Electrospun Polymer Blend Nanofibers for Tunable Drug Delivery: The Role of Transformative Phase Separation on Controlling the Release Rate

Electrospun fibrous materials have a wide range of biomedical applications, many of them involving the use of polymers as matrices for incorporation of therapeutic agents. The use of polymer blends improves the tuneability of the physicochemical and mechanical properties of the drug loaded fibers. This also benefits the development of controlled drug release formulations, for which the release rate can be modified by altering the ratio of the polymers in the blend. However, to realize these benefits, a clear understanding of the phase behavior of the processed polymer blend is essential. This study reports an in depth investigation of the impact of the electrospinning process on the phase separation of a model partially miscible polymer blend, PVP K90 and HPMCAS, in comparison to other conventional solvent evaporation based processes including film casting and spin coating. The nanoscale stretching and ultrafast solvent removal of electrospinning lead to an enhanced apparent miscibility between the polymers, with the same blends showing micronscale phase separation when processed using film casting and spin coating. Nanoscale phase separation in electrospun blend fibers was confirmed in the dry state. Rapid, layered, macroscale phase separation of the two polymers occurred during the wetting of the fibers. This led to a biphasic drug release profile from the fibers, with a burst release from PVP-rich phases and a slower, more continuous release from HPMCAS-rich phases. It was noted that the model drug, paracetamol, had more favorable partitioning into the PVP-rich phase, which is likely to be a result of greater hydrogen bonding between PVP and paracetamol. This led to higher drug contents in the PVP-rich phases than the HPMCAS-rich phases. By alternating the proportions of the PVP and HPMCAS, the drug release rate can be modulated.

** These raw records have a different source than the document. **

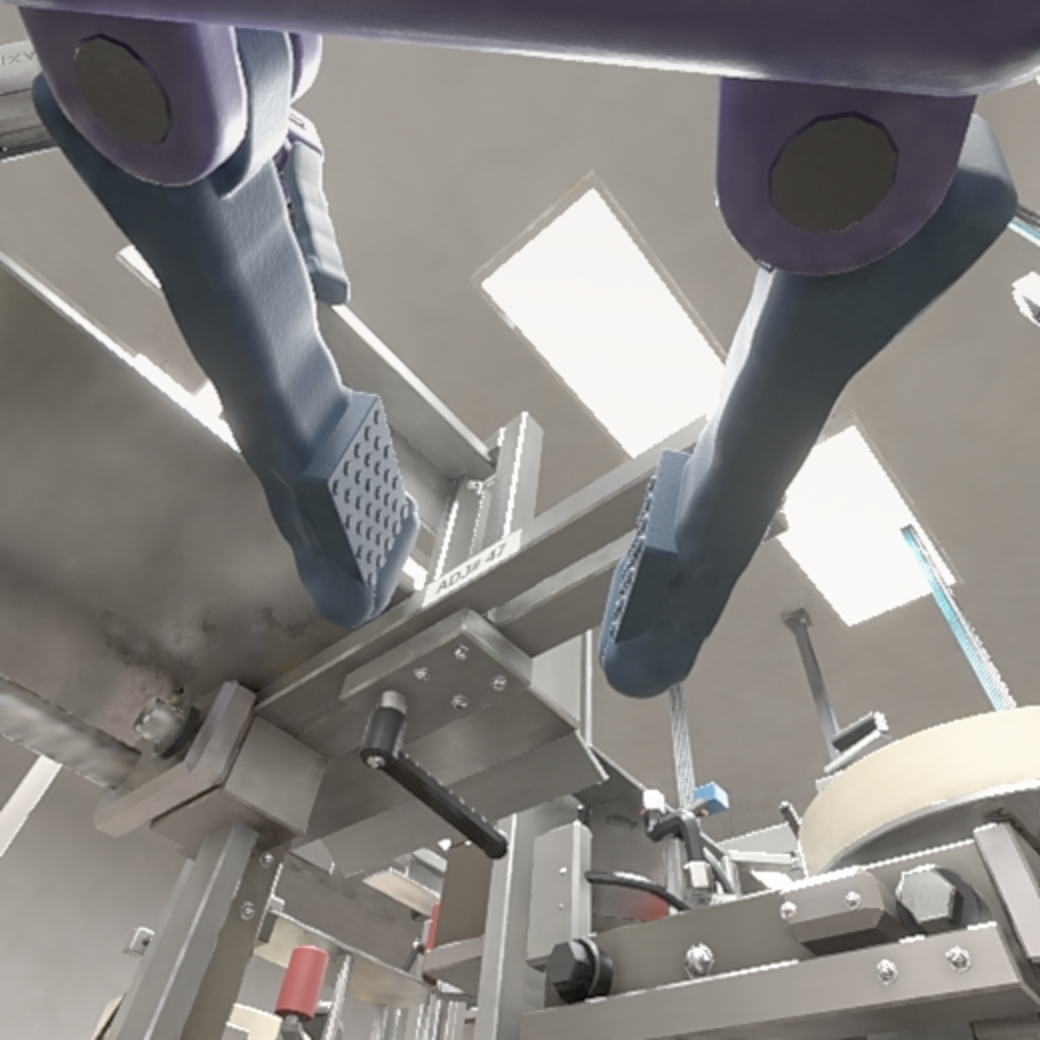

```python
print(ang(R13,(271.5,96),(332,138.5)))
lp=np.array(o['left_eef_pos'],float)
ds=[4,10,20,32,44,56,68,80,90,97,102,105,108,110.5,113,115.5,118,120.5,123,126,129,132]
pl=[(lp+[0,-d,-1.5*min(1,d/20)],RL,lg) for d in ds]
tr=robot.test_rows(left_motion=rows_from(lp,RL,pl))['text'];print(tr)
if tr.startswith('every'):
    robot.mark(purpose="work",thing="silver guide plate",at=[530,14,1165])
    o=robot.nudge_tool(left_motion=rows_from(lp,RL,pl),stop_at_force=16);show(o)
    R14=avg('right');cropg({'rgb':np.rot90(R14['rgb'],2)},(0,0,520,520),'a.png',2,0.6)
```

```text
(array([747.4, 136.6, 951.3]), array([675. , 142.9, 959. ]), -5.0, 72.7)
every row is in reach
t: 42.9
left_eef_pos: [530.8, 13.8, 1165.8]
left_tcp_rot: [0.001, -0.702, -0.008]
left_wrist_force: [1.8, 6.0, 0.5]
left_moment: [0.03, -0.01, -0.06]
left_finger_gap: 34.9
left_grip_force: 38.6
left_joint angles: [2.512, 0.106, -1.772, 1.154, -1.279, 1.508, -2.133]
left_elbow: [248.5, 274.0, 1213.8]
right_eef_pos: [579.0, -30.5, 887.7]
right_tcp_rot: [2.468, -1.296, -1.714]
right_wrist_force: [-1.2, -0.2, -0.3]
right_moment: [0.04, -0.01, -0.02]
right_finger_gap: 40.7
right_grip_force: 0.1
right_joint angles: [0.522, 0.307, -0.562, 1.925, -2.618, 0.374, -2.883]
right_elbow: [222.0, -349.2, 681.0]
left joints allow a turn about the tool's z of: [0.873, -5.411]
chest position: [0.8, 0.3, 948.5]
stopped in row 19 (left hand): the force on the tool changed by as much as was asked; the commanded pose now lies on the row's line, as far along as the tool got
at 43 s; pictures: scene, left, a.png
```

Cocrystal Dissociation in the Presence of Water: A General Approach for Identifying Stable Cocrystal Forms

In previous studies, cocrystals have been shown to be susceptible to dissociation at high humidity because of differences in the solubilities of the two coformer molecules, especially when these molecules can form hydrates. Contrastingly, however, the propensity of the pharmaceutically active compound caffeine to hydrate formation is reduced by cocrystallization with oxalic acid. Here, the stability of the oxalic acid cocrystal of caffeine is investigated from a thermodynamic perspective through the use of aqueous slurries of caffeine hydrate and oxalic acid dihydrate. Conversion to the anhydrous caffeine-oxalic acid cocrystal occurred under these conditions confirming that this form is thermodynamically stable in an aqueous environment. The slurry methodology was further developed as a general approach to screening for cocrystals that are not susceptible to dissociation at high humidity. In this manner, cocrystals of the hydrate-forming molecules theophylline, carbamazepine, and piroxicam that are stable at high humidity, indefinitely avoiding hydrate formation, were identified.

Cocrystal dissociation and molecular demixing in the solid state

A new cocrystal containing caffeine and theophylline was found to dissociate on heating, with caffeine and theophylline molecules spontaneously demixing and recrystallizing as separate phases, in a solid-solid transition likely driven by an increase in entropy. The morphology and composition of the resulting crystals was determined by transmission electron microscopy.